The crazy thing is that there is IPO talk for Jumia. IPO talk?! But you know what? I wouldn’t put it pass them. They will probably exit. Sell on the Africa execution risk to the pensioners of Germany (and other smaller European countries) and move onto the next one.

Remember this fella. Why is Konga worth “only” $35m and Jumia $1 billion? He wrote the article and left the same month. Was he pushed?

In Conclusion, building an ecosystem, securing a geographical diversification, leveraging on its strategic investors and having secured consequent access to capital is according to me what explains the huge difference between the current valuations of two biggest e-commerce players. Now, the accuracy of either nominal valuation is still to debate…

Please read Ngozi Dozie’s response. It’s amazing

IROKOtv has done a better job than Jumia in most regards (geographical and diversified revenues — 180 countries people and strategic investors IROKO+ across FSA. We just haven’t been able to establish the bridge to the boatloads of excess to capital ($767m+ for Jumia and $35m for IROKO). But it’s okay. We push on. We outlast. Tactic by tactic.

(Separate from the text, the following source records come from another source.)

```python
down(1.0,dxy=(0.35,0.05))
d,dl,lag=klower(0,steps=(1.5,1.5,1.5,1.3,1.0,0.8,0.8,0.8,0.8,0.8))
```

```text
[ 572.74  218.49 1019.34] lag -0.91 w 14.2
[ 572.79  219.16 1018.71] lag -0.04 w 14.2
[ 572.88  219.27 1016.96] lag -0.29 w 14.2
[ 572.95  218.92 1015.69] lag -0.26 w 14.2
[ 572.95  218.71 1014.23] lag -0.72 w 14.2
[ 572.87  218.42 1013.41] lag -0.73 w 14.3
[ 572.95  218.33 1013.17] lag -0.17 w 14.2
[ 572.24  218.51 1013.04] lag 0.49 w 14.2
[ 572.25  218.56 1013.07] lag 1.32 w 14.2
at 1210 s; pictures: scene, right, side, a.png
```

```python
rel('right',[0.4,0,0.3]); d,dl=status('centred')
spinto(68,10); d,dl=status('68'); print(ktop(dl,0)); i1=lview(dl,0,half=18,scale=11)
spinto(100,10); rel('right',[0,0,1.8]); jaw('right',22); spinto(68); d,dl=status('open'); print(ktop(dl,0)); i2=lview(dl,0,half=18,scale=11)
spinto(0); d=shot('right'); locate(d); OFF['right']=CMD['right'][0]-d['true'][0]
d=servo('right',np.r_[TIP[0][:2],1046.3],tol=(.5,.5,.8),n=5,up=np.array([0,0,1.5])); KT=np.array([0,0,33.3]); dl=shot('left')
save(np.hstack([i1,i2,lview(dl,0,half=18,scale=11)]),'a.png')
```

Where does that leave us? Nigerian-led founders of consumer internet companies. In simple terms. Structurally smaller. Whereas I don’t believe it is a grand conspiracy, I do believe our stories are treated differently to our Non-Nigerian founded market peers (Jumia / Andela / Branch). I believe I can spin stories with the best of them and equally show demonstrated execution and brutal operational abilities. So many outlasted over the years. But it’s like my stories, they are not ‘entering’. As Ngozi mentioned in the past

So what am I saying? Let me spell it out, I don’t think African founders looking to execute on the continent get a fair shake.

If Nigeria wants to create really really big (as in Billionaire Boys big), we need a scenario where investors are ready and willing to fund those losses. Because to grow big, I haven’t seen many examples of in consumer internet without boat loads of cash.

Nigerian CEO

So to reiterate. Jumia has raised $767m from some notable investors including MTN, Millicom, CDC and Axa. They are burning this money and showing modest growth. As a Nigerian I think this one has entered a spiritual realm. I have been suspecting this of this Oliver fella for some time now. Walk with me. He makes crazy announcements ‘Jumia is a proven winner’, ‘IPO this year, ‘113% y-o-y growth’ etc. etc. Think about it. Who else in Nigeria talks like that? Nigerian billionaire business men. Always making pay dirt whilst their company is burning or distressed. Oliver and Jumia is out-Nigeria-ing us local Nigerians.

In summary Oliver and Jumia, are either using Jazz or washing money?

I literally don’t understand nor have a scientific explanation on how they are getting that boat-load of money in Africa. FYI — I don’t believe they are washing money. So they must be entering forest.